Executive produced by the Coen Brothers and loosely based on their 1996 film of the same, Fargo debuted on SBS One last week. The show takes its cues from the ‘world’ of the original film with icy landscapes, suffocating small town manners and sporadic fits violence delivered with grim, black humour.

The original cast included WIlliam H. Macy, Steve Buscemi and Frances McDormand, who won an Academy Award for best actress for her role as a pregnant police officer in the movie. The film also won an Oscar for best original screenplay for the Coens.

While the Coens are on board the new production, its director Noah Hawley who has written and directed the TV version of the story.

Starring Billy Bob Thornton (Sling Blade), Martin Freeman (The Office) and newcomer Allison Tolman, who plays the female lead, Deputy Molly Solverson, Fargo is two episodes in and is already attracting huge applause for its quirky black comedy.

We recap the first two episodes.

Episode 1 – The Crocodile’s Tears

Malvo

The series premieres with Lorne Malvo (Billy Bob Thornton, sporting a Lloyd Christmas haircut), wrecking his car on a quiet freeway on a wintry night.

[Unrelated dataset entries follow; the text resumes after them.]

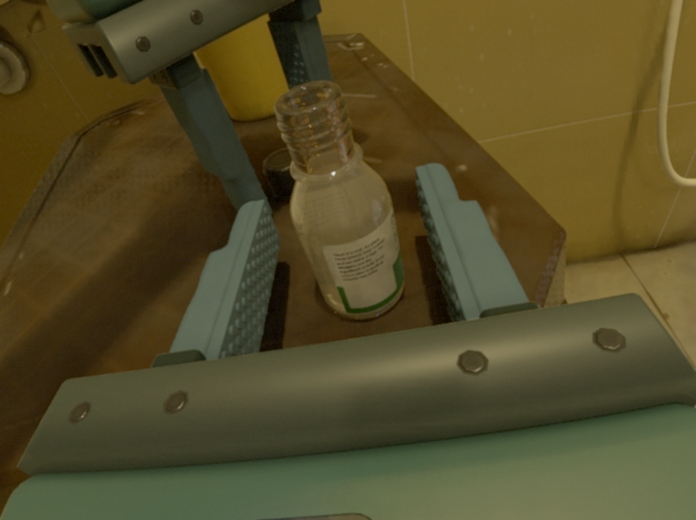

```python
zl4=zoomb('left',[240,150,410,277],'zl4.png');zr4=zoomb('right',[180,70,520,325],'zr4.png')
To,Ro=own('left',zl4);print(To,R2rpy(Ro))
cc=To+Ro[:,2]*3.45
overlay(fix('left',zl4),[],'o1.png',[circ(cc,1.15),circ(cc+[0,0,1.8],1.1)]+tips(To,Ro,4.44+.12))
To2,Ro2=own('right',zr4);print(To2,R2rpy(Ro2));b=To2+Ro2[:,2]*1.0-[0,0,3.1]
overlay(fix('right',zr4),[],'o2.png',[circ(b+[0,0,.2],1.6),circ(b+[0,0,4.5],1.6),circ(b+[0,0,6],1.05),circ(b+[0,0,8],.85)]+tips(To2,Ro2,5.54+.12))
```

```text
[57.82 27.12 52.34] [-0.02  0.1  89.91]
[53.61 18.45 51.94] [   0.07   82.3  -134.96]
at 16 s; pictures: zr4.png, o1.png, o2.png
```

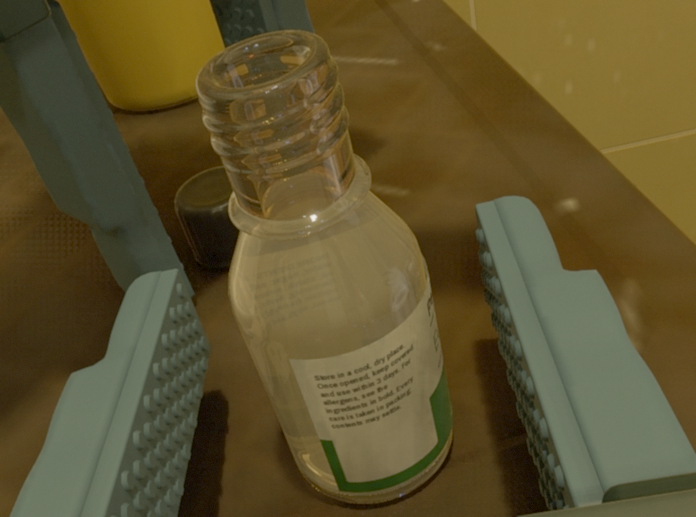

Lester (Martin Freeman) and Malvo (Billy Bob Thornton) talk murder in Fargo.

Lester (Martin Freeman) and Malvo (Billy Bob Thornton) talk murder in Fargo. Photo: Supplied

His boot opens and a man gagged and in his underpants jumps out and runs off into the snowy landscape.  Malvo, having been injured in the car accident, is left to recuperate in the small town of Bemidji, Minnesota.  Malvo, it turns out, is a darkly philosophical hit man and small time Iago, who – for no particular reason – interferes in the lives of complete strangers.

Lester

While Malvo is being treated at the local hospital he meets Lester Nygaard (Martin Freeman, doing his best William H. Macy).  Lester is a put upon insurance salesman who is treated with contempt by his own friends and family (especially his wife, Pearl). Lester’s only response to these indignities is it to be achingly polite.

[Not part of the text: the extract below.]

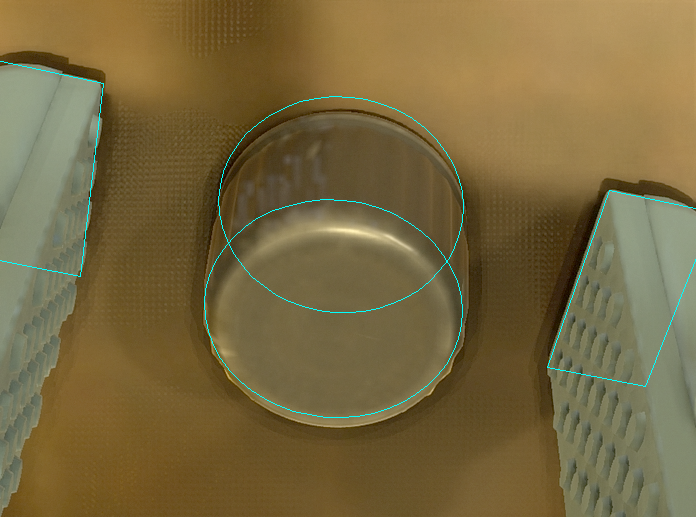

A run in with an old school bully Sam Hess leads to a trip to the emergency room. Hearing his story, Malvo sneers at Lester’s weakness and offers to murder Hess.  Lester is incredulous, but their meeting ends ambiguously.

Malvo promptly sets about finding and killing Hess with a knife to the back of the head and then – just for kicks – sets Hess’ two dim-witted sons against one another in the settlement of his estate. Lester confronts Malvo over Hess’ murder and is treated to the hit man’s bleak moral philosophy (there are no rules).

Deputy Molly Solverson

thenewdaily_aap_080514_fargo_1

Deputy Solverson (Allison Tolman) and Chief Thurman (Shawn Doyle) are the town cops in Fargo. Photo: Supplied

Deputy Solverson (Tolman) reports to Chief Thurman on the events surrounding the abandoned car, the half naked man found frozen to death & the murder of Sam Hess. They learn that someone at the hospital saw someone with head injuries similar to those from the wreck was talking to Nygaard about Hess.

Back at the Lester’s, Pearl torments Lester while he is trying to repair the washing machine.  After she provokes him one time too many, he picks up a hammer and beats her to death. Desperate, he calls Malvo for help. Following the lead from the hospital, Chief Thurman shows up at Lester’s house, and quickly discovers Pearl’s body – but not before Malvo arrives and kills him. Malvo disappears and Nygaard knocks himself out to make the murder appear like a break in.

As Police Officer Gus Grimly (played by Tom Hanks son Colin) speaks with his daughter over the radio, he pulls over a speeding car. It is Malvo. He tells Grimly that there are some roads you don’t want to go down, obliquely threatening the officer and his family. Grimly relents and gets back in his car.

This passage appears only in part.